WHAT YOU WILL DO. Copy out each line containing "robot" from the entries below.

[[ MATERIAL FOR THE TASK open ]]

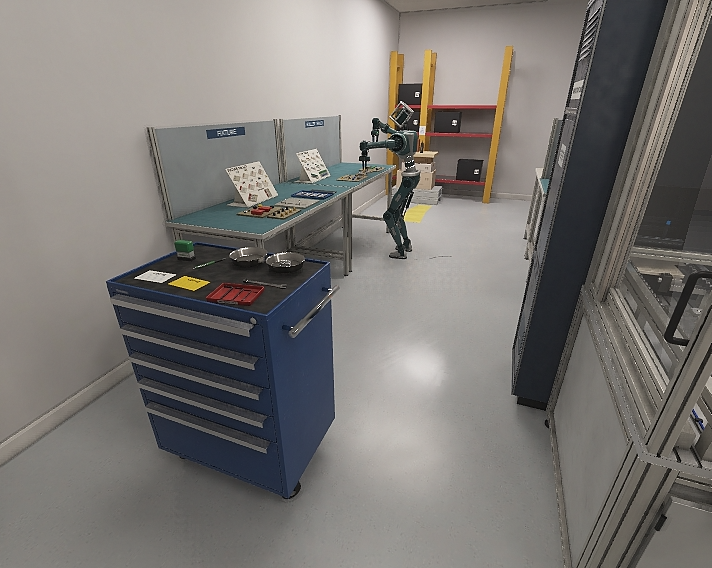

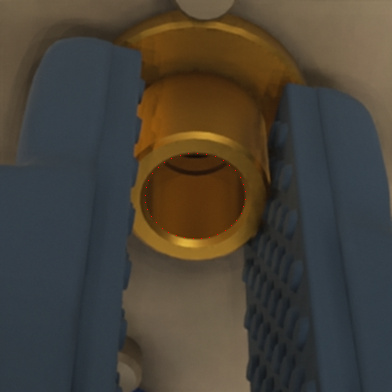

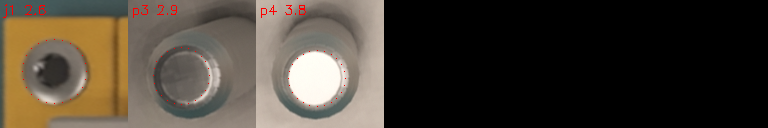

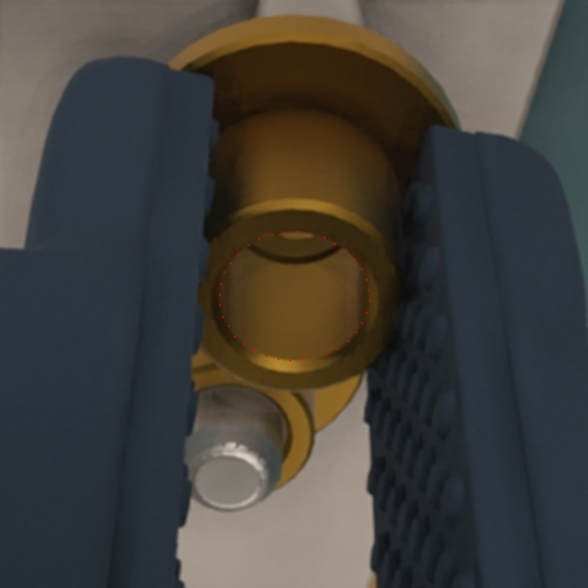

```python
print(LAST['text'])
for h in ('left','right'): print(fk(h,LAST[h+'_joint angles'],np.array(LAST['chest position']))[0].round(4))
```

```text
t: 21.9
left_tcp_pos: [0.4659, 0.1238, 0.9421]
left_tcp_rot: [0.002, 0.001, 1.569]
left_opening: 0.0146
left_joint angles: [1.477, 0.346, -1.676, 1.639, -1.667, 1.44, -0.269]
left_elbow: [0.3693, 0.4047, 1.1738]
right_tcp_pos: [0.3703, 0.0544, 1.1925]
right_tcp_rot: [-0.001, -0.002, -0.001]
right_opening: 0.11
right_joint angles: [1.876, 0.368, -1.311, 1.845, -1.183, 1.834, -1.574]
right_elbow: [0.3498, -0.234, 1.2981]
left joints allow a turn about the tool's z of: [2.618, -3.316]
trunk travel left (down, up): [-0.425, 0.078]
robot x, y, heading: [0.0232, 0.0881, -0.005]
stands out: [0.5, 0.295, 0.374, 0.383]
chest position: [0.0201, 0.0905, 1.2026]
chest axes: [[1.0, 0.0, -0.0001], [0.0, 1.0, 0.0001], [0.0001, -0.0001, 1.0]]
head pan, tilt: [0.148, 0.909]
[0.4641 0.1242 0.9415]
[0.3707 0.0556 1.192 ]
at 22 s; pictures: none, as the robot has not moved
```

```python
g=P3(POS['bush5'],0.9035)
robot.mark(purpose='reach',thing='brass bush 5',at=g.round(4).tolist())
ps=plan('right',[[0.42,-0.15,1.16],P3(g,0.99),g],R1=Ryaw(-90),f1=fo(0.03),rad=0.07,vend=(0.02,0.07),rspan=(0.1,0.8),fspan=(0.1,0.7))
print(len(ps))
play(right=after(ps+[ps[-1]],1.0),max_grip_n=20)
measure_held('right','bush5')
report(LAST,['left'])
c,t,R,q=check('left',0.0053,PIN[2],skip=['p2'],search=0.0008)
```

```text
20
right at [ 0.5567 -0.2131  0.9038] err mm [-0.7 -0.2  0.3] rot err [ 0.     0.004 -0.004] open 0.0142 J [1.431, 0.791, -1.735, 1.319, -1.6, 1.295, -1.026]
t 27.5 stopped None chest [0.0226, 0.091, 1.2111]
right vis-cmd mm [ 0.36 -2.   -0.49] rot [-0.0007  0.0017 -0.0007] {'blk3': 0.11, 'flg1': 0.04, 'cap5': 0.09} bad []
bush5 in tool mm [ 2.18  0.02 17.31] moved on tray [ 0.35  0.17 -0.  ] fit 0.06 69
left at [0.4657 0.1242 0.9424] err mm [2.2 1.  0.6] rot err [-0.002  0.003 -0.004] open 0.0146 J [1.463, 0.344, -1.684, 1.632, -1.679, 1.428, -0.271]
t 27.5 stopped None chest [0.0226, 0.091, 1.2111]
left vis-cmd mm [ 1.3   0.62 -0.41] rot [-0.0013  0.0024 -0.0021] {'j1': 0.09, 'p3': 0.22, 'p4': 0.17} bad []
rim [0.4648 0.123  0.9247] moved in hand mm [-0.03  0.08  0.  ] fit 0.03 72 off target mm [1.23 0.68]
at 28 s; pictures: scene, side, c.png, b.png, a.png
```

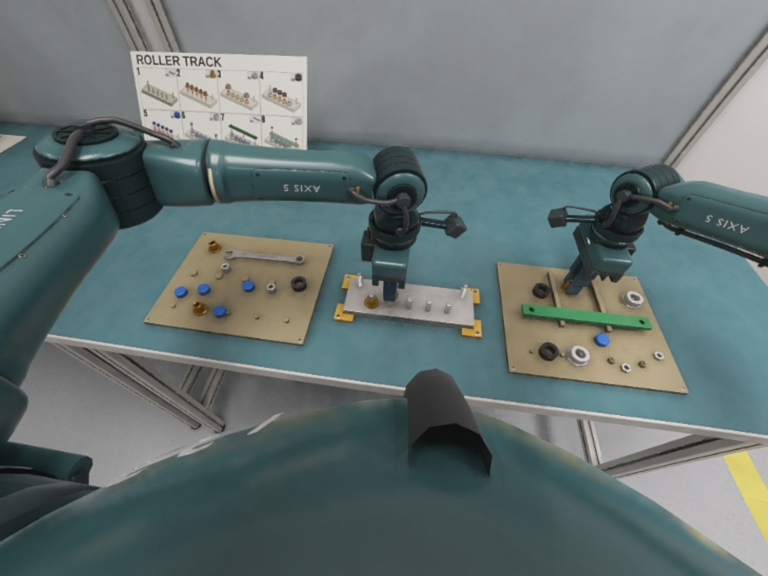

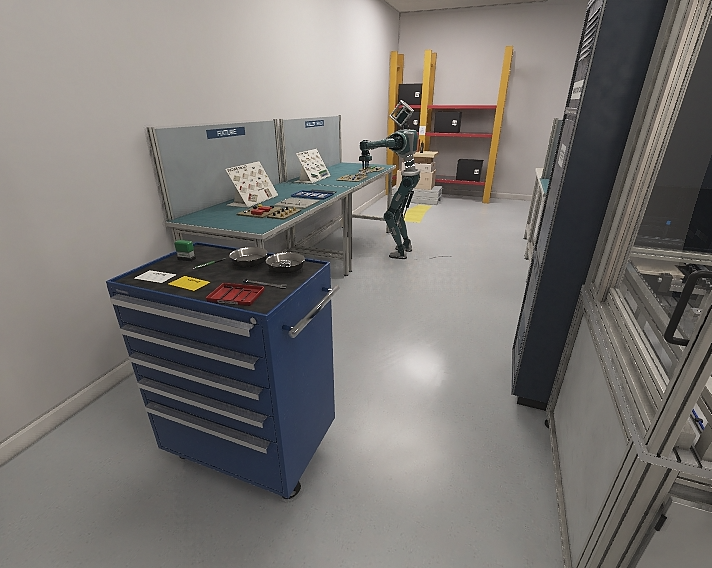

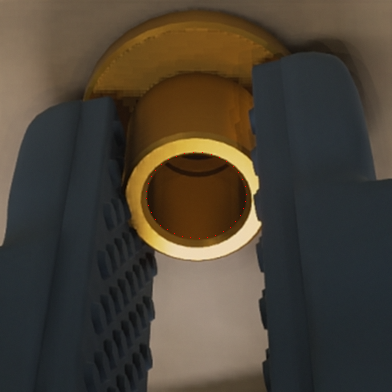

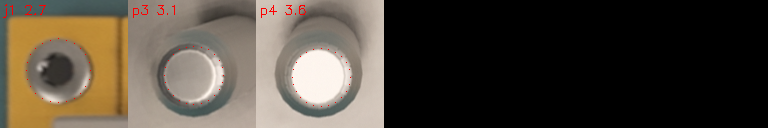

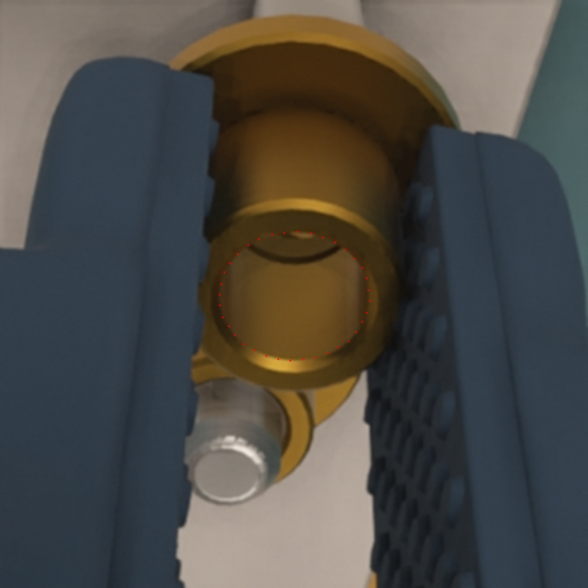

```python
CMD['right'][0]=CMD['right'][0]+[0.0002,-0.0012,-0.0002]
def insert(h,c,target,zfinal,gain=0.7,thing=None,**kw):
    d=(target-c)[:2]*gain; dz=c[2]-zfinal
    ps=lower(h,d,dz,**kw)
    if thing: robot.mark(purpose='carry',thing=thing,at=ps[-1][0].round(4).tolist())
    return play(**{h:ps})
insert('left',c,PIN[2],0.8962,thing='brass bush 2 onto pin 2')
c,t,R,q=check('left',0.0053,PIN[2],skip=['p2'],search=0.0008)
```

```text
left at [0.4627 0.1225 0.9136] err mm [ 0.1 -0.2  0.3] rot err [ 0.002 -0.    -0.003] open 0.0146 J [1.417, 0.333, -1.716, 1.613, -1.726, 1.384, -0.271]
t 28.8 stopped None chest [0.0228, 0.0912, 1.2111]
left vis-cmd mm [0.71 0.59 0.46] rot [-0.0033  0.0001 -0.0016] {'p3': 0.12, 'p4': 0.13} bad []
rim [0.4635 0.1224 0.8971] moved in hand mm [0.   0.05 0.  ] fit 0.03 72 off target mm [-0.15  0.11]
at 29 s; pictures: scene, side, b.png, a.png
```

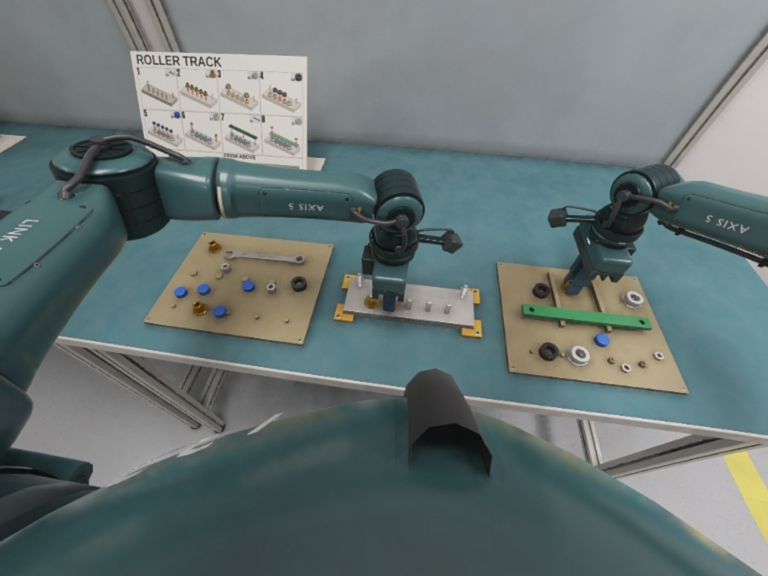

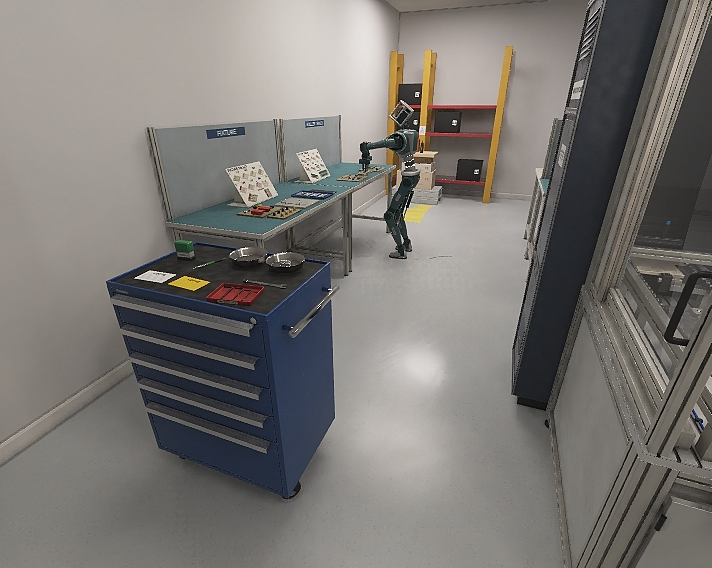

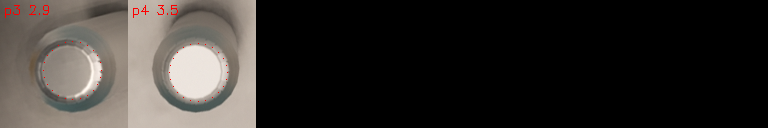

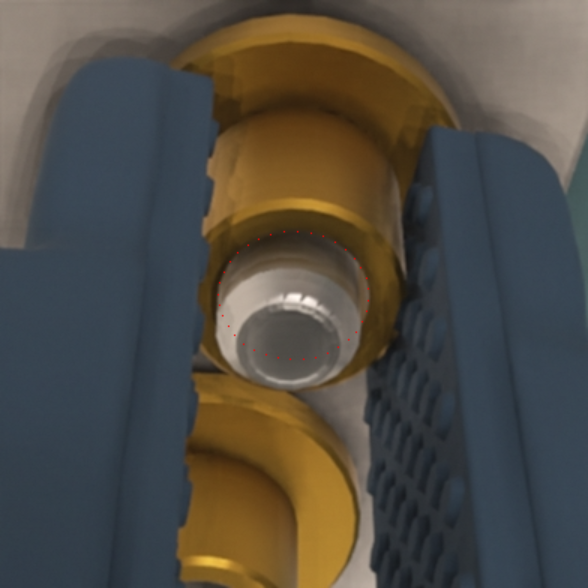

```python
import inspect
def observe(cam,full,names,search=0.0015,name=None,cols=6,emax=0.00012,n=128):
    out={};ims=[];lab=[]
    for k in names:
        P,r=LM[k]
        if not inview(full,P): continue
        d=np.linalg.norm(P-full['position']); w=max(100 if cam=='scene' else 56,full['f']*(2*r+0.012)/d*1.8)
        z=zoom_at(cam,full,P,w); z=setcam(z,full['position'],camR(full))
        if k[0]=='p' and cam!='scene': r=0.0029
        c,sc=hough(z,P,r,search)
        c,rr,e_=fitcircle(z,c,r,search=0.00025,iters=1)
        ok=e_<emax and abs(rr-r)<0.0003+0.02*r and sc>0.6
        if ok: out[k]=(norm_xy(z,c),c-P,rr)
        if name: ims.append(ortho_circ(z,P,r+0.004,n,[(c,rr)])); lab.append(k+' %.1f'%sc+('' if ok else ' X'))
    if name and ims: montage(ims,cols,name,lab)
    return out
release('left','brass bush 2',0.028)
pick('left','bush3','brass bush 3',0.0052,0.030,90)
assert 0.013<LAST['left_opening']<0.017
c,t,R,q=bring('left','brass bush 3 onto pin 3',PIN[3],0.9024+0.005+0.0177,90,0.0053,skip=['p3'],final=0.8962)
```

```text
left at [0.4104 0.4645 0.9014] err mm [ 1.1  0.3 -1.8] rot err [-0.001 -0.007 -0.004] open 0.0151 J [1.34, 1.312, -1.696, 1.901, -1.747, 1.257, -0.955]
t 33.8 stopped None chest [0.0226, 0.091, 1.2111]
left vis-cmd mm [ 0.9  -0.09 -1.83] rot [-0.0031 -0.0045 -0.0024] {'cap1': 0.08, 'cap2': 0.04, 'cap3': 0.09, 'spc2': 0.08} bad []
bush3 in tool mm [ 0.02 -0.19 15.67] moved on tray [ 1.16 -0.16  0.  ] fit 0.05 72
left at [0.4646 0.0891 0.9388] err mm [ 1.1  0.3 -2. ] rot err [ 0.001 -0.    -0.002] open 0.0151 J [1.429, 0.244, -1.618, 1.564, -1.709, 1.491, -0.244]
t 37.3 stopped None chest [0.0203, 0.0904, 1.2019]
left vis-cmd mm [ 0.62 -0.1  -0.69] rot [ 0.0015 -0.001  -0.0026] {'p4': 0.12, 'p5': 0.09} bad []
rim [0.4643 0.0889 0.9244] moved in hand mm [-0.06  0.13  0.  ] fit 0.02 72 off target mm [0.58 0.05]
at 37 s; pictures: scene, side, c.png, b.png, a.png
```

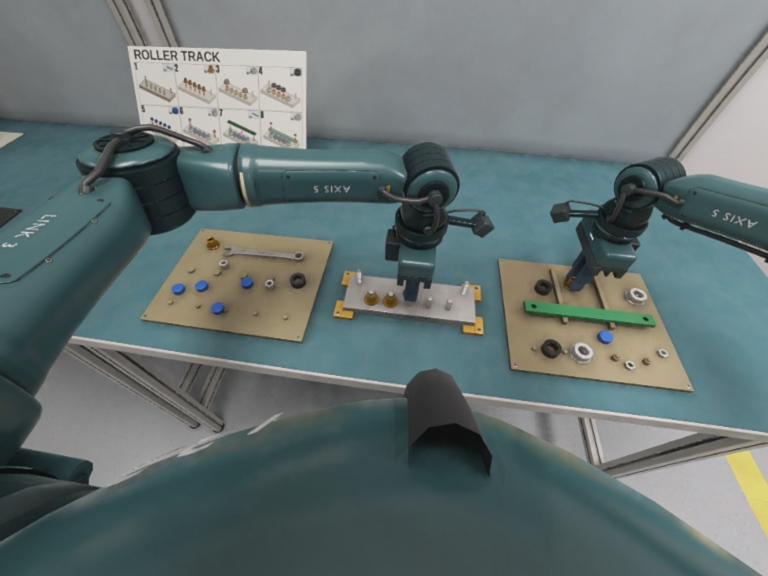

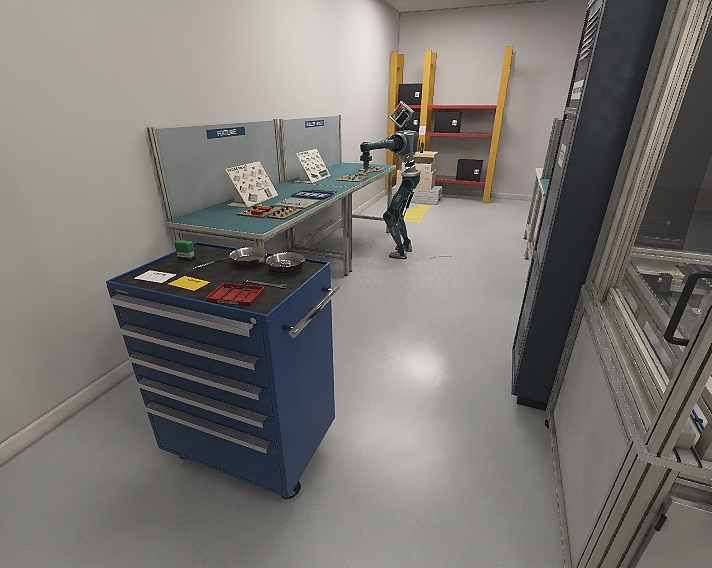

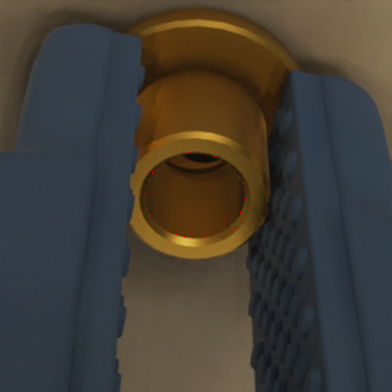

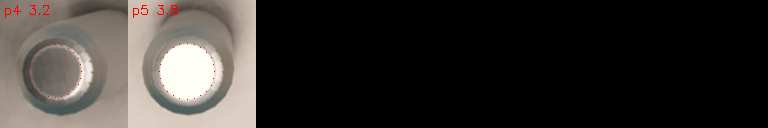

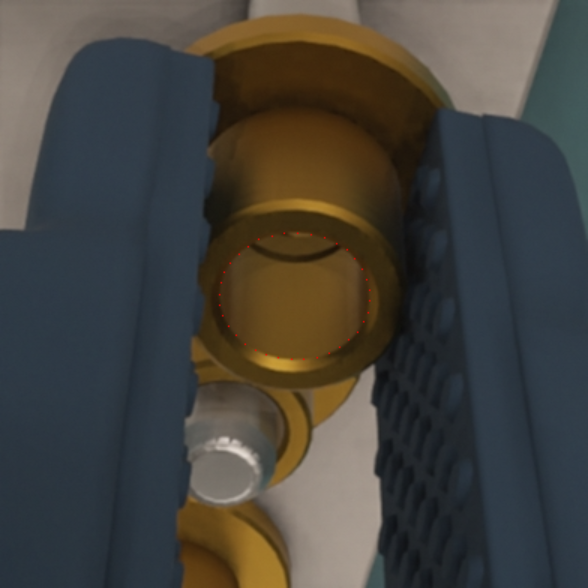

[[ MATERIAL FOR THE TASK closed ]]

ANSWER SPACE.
robot x, y, heading: [0.0232, 0.0881, -0.005]
at 22 s; pictures: none, as the robot has not moved
robot.mark(purpose='reach',thing='brass bush 5',at=g.round(4).tolist())
    if thing: robot.mark(purpose='carry',thing=thing,at=ps[-1][0].round(4).tolist())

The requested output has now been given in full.